Il arrive qu’un couple sombre, comme un bateau pris dans la tourmente, que l’orage soit si violent que le navire malmené, prenne l’eau, que les voiles tendues, que l’équipage aurait omis de régler, se détachent et que la coque se brise.
La passion des premiers jours passée, la réalité nouvelle de la vie à deux, la possession de l’autre, le don de soi, les mots doux qui cimentent cette idylle rêvée, le nid d’amour se construit, peu à peu, brin par brin.
Il arrive que la source se tarisse, que le flot, un temps puissant et généreux, faiblisse, que le lit de la rivière s’assèche et laisse pousser de nouvelles espèces, faute d’eau; que ces deux forces, un temps complémentaires, s’ignorent longtemps.
L’amour se transforme, au gré de la vie et de ses changements, il se teinte de mille nouvelles couleurs, il se renouvelle face aux obstacles, il grandit à l’ombre des arbres centenaires; à l’abri, il s’exprime et se renforce.
Il arrive que les mots se perdent, que le couple en soit réduit à parler de toutes les
tracasseries des jours monotones, en s’y limitant, faute de temps; au lieu de trouver les mots justes pour s’aimer et se respecter au quotidien, il se chamaille, se querelle et se perd.

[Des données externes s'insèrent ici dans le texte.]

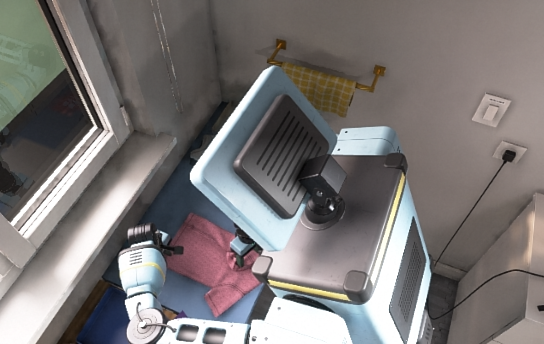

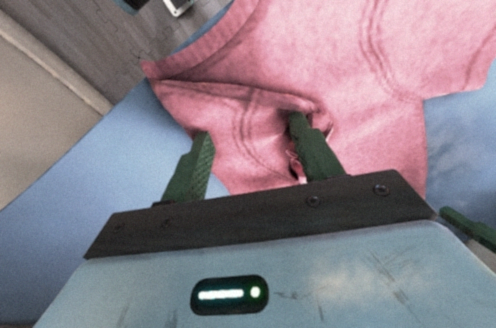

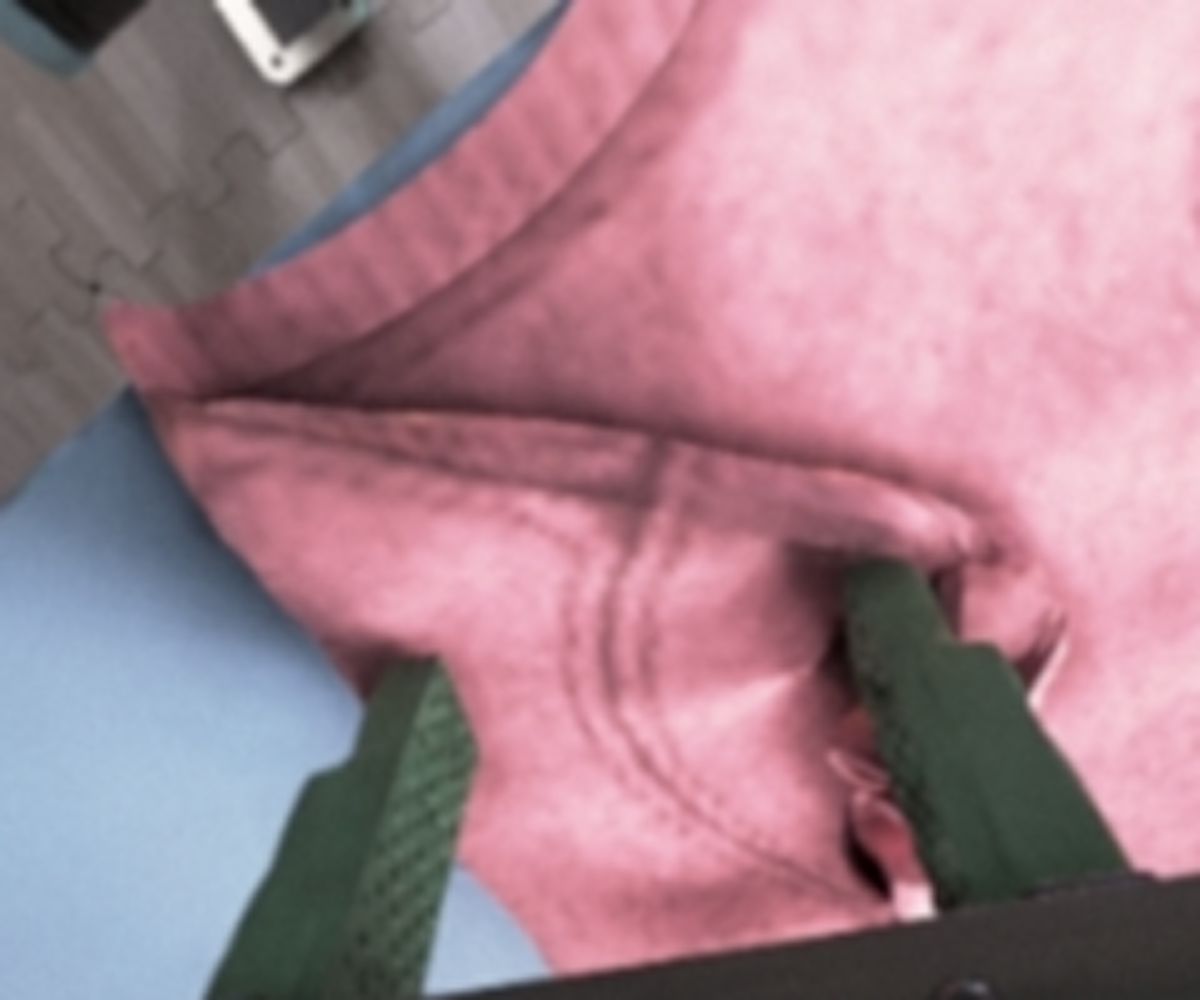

On en vient à cette saison qu’on nomme la fin des mots, cette saison où le verbe est limité à des ordres, des injonctions, des instructions, des reproches.
Qu’en est-il de la poésie, des mots pleins de tendresse et de désir, des messages pleins de bienveillance ? Qu’en est-il du langage du coeur, cette langue sans mots, qui s’exprime par des regards complices, des sourires admiratifs et des tendres caresses ? Quelle saison succède à la fin des mots?